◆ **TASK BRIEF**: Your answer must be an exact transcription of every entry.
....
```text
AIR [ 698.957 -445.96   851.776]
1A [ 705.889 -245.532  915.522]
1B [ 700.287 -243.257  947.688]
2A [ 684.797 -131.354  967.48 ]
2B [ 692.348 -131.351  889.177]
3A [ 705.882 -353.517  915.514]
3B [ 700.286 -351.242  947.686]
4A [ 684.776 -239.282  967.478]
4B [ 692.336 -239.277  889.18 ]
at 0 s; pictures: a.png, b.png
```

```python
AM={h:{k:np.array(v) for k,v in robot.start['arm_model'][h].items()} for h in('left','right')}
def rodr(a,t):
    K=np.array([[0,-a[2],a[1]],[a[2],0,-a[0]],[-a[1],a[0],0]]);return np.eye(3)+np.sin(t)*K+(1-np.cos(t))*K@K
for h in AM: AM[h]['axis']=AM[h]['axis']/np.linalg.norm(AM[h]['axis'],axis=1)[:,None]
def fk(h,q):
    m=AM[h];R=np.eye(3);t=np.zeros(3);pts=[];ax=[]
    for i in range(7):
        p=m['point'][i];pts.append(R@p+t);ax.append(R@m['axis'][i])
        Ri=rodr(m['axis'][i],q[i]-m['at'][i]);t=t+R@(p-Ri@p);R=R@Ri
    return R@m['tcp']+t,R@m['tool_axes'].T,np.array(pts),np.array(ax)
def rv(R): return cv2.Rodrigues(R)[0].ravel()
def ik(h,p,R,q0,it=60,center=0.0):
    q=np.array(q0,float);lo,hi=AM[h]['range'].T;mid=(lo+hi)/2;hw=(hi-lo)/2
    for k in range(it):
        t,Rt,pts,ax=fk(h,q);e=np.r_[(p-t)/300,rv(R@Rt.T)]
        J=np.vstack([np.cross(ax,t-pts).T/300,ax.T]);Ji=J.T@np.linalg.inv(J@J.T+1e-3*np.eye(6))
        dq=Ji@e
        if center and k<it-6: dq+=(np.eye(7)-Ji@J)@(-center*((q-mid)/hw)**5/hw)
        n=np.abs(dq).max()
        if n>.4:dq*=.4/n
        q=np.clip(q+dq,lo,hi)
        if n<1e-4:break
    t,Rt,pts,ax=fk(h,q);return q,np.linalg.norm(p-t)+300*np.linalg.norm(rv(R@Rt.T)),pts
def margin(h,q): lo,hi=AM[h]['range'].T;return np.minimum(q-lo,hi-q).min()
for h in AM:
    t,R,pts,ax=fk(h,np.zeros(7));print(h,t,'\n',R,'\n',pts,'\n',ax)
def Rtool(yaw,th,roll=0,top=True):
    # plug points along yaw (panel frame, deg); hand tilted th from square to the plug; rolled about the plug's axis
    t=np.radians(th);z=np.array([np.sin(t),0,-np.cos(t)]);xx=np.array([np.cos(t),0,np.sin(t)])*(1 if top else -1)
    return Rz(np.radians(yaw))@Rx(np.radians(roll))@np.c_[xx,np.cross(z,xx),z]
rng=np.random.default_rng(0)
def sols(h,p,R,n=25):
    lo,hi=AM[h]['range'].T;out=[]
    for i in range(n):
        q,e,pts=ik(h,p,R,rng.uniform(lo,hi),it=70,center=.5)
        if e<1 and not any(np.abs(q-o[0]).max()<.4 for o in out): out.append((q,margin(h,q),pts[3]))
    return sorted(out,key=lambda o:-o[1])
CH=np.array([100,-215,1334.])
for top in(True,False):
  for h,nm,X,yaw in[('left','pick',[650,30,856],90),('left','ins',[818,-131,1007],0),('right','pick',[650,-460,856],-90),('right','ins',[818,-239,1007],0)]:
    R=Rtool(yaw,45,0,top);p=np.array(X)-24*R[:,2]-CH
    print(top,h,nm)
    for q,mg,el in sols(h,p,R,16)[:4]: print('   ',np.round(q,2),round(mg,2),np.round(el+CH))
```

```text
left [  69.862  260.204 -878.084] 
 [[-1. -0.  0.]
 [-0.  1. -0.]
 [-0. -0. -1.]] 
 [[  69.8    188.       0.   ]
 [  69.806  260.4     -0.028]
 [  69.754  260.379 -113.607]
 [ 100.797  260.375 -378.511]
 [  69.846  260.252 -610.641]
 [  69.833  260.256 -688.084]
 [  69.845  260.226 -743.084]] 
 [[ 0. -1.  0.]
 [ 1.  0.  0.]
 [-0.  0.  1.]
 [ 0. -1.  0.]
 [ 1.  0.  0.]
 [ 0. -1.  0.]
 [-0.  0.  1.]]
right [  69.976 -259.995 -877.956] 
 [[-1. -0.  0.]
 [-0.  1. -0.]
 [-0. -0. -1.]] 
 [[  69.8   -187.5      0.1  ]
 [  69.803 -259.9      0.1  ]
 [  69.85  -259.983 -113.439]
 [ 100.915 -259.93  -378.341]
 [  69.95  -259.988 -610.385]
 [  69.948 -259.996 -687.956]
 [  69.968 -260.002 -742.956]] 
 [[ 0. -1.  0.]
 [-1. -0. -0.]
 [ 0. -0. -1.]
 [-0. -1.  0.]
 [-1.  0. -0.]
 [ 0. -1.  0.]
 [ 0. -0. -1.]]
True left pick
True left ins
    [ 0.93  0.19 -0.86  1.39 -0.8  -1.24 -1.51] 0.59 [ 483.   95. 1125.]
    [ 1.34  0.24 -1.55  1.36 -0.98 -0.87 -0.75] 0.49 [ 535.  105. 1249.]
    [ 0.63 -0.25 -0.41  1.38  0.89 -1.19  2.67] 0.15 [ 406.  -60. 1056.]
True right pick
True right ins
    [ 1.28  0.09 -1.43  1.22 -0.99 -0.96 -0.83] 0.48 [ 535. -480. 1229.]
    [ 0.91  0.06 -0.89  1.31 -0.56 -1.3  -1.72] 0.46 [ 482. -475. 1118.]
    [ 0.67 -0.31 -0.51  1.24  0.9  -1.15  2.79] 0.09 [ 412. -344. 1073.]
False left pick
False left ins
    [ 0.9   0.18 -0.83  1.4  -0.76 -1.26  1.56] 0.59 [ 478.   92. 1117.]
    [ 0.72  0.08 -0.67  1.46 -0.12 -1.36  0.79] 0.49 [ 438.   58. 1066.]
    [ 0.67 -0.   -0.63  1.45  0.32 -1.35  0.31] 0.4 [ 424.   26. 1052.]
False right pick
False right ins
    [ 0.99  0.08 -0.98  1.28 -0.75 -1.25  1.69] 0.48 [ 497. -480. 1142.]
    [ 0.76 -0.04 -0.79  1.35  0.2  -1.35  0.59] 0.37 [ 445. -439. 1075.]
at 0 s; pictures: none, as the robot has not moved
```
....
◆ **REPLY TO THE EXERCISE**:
```text
AIR [ 698.957 -445.96   851.776]
1A [ 705.889 -245.532  915.522]
1B [ 700.287 -243.257  947.688]
2A [ 684.797 -131.354  967.48 ]
2B [ 692.348 -131.351  889.177]
3A [ 705.882 -353.517  915.514]
3B [ 700.286 -351.242  947.686]
4A [ 684.776 -239.282  967.478]
4B [ 692.336 -239.277  889.18 ]
at 0 s; pictures: a.png, b.png
```

```python
AM={h:{k:np.array(v) for k,v in robot.start['arm_model'][h].items()} for h in('left','right')}
def rodr(a,t):
    K=np.array([[0,-a[2],a[1]],[a[2],0,-a[0]],[-a[1],a[0],0]]);return np.eye(3)+np.sin(t)*K+(1-np.cos(t))*K@K
for h in AM: AM[h]['axis']=AM[h]['axis']/np.linalg.norm(AM[h]['axis'],axis=1)[:,None]
def fk(h,q):
    m=AM[h];R=np.eye(3);t=np.zeros(3);pts=[];ax=[]
    for i in range(7):
        p=m['point'][i];pts.append(R@p+t);ax.append(R@m['axis'][i])
        Ri=rodr(m['axis'][i],q[i]-m['at'][i]);t=t+R@(p-Ri@p);R=R@Ri
    return R@m['tcp']+t,R@m['tool_axes'].T,np.array(pts),np.array(ax)
def rv(R): return cv2.Rodrigues(R)[0].ravel()
def ik(h,p,R,q0,it=60,center=0.0):
    q=np.array(q0,float);lo,hi=AM[h]['range'].T;mid=(lo+hi)/2;hw=(hi-lo)/2
    for k in range(it):
        t,Rt,pts,ax=fk(h,q);e=np.r_[(p-t)/300,rv(R@Rt.T)]
        J=np.vstack([np.cross(ax,t-pts).T/300,ax.T]);Ji=J.T@np.linalg.inv(J@J.T+1e-3*np.eye(6))
        dq=Ji@e
        if center and k<it-6: dq+=(np.eye(7)-Ji@J)@(-center*((q-mid)/hw)**5/hw)
        n=np.abs(dq).max()
        if n>.4:dq*=.4/n
        q=np.clip(q+dq,lo,hi)
        if n<1e-4:break
    t,Rt,pts,ax=fk(h,q);return q,np.linalg.norm(p-t)+300*np.linalg.norm(rv(R@Rt.T)),pts
def margin(h,q): lo,hi=AM[h]['range'].T;return np.minimum(q-lo,hi-q).min()
for h in AM:
    t,R,pts,ax=fk(h,np.zeros(7));print(h,t,'\n',R,'\n',pts,'\n',ax)
def Rtool(yaw,th,roll=0,top=True):
    # plug points along yaw (panel frame, deg); hand tilted th from square to the plug; rolled about the plug's axis
    t=np.radians(th);z=np.array([np.sin(t),0,-np.cos(t)]);xx=np.array([np.cos(t),0,np.sin(t)])*(1 if top else -1)
    return Rz(np.radians(yaw))@Rx(np.radians(roll))@np.c_[xx,np.cross(z,xx),z]
rng=np.random.default_rng(0)
def sols(h,p,R,n=25):
    lo,hi=AM[h]['range'].T;out=[]
    for i in range(n):
        q,e,pts=ik(h,p,R,rng.uniform(lo,hi),it=70,center=.5)
        if e<1 and not any(np.abs(q-o[0]).max()<.4 for o in out): out.append((q,margin(h,q),pts[3]))
    return sorted(out,key=lambda o:-o[1])
CH=np.array([100,-215,1334.])
for top in(True,False):
  for h,nm,X,yaw in[('left','pick',[650,30,856],90),('left','ins',[818,-131,1007],0),('right','pick',[650,-460,856],-90),('right','ins',[818,-239,1007],0)]:
    R=Rtool(yaw,45,0,top);p=np.array(X)-24*R[:,2]-CH
    print(top,h,nm)
    for q,mg,el in sols(h,p,R,16)[:4]: print('   ',np.round(q,2),round(mg,2),np.round(el+CH))
```

```text
left [  69.862  260.204 -878.084] 
 [[-1. -0.  0.]
 [-0.  1. -0.]
 [-0. -0. -1.]] 
 [[  69.8    188.       0.   ]
 [  69.806  260.4     -0.028]
 [  69.754  260.379 -113.607]
 [ 100.797  260.375 -378.511]
 [  69.846  260.252 -610.641]
 [  69.833  260.256 -688.084]
 [  69.845  260.226 -743.084]] 
 [[ 0. -1.  0.]
 [ 1.  0.  0.]
 [-0.  0.  1.]
 [ 0. -1.  0.]
 [ 1.  0.  0.]
 [ 0. -1.  0.]
 [-0.  0.  1.]]
right [  69.976 -259.995 -877.956] 
 [[-1. -0.  0.]
 [-0.  1. -0.]
 [-0. -0. -1.]] 
 [[  69.8   -187.5      0.1  ]
 [  69.803 -259.9      0.1  ]
 [  69.85  -259.983 -113.439]
 [ 100.915 -259.93  -378.341]
 [  69.95  -259.988 -610.385]
 [  69.948 -259.996 -687.956]
 [  69.968 -260.002 -742.956]] 
 [[ 0. -1.  0.]
 [-1. -0. -0.]
 [ 0. -0. -1.]
 [-0. -1.  0.]
 [-1.  0. -0.]
 [ 0. -1.  0.]
 [ 0. -0. -1.]]
True left pick
True left ins
    [ 0.93  0.19 -0.86  1.39 -0.8  -1.24 -1.51] 0.59 [ 483.   95. 1125.]
    [ 1.34  0.24 -1.55  1.36 -0.98 -0.87 -0.75] 0.49 [ 535.  105. 1249.]
    [ 0.63 -0.25 -0.41  1.38  0.89 -1.19  2.67] 0.15 [ 406.  -60. 1056.]
True right pick
True right ins
    [ 1.28  0.09 -1.43  1.22 -0.99 -0.96 -0.83] 0.48 [ 535. -480. 1229.]
    [ 0.91  0.06 -0.89  1.31 -0.56 -1.3  -1.72] 0.46 [ 482. -475. 1118.]
    [ 0.67 -0.31 -0.51  1.24  0.9  -1.15  2.79] 0.09 [ 412. -344. 1073.]
False left pick
False left ins
    [ 0.9   0.18 -0.83  1.4  -0.76 -1.26  1.56] 0.59 [ 478.   92. 1117.]
    [ 0.72  0.08 -0.67  1.46 -0.12 -1.36  0.79] 0.49 [ 438.   58. 1066.]
    [ 0.67 -0.   -0.63  1.45  0.32 -1.35  0.31] 0.4 [ 424.   26. 1052.]
False right pick
False right ins
    [ 0.99  0.08 -0.98  1.28 -0.75 -1.25  1.69] 0.48 [ 497. -480. 1142.]
    [ 0.76 -0.04 -0.79  1.35  0.2  -1.35  0.59] 0.37 [ 445. -439. 1075.]
at 0 s; pictures: none, as the robot has not moved
```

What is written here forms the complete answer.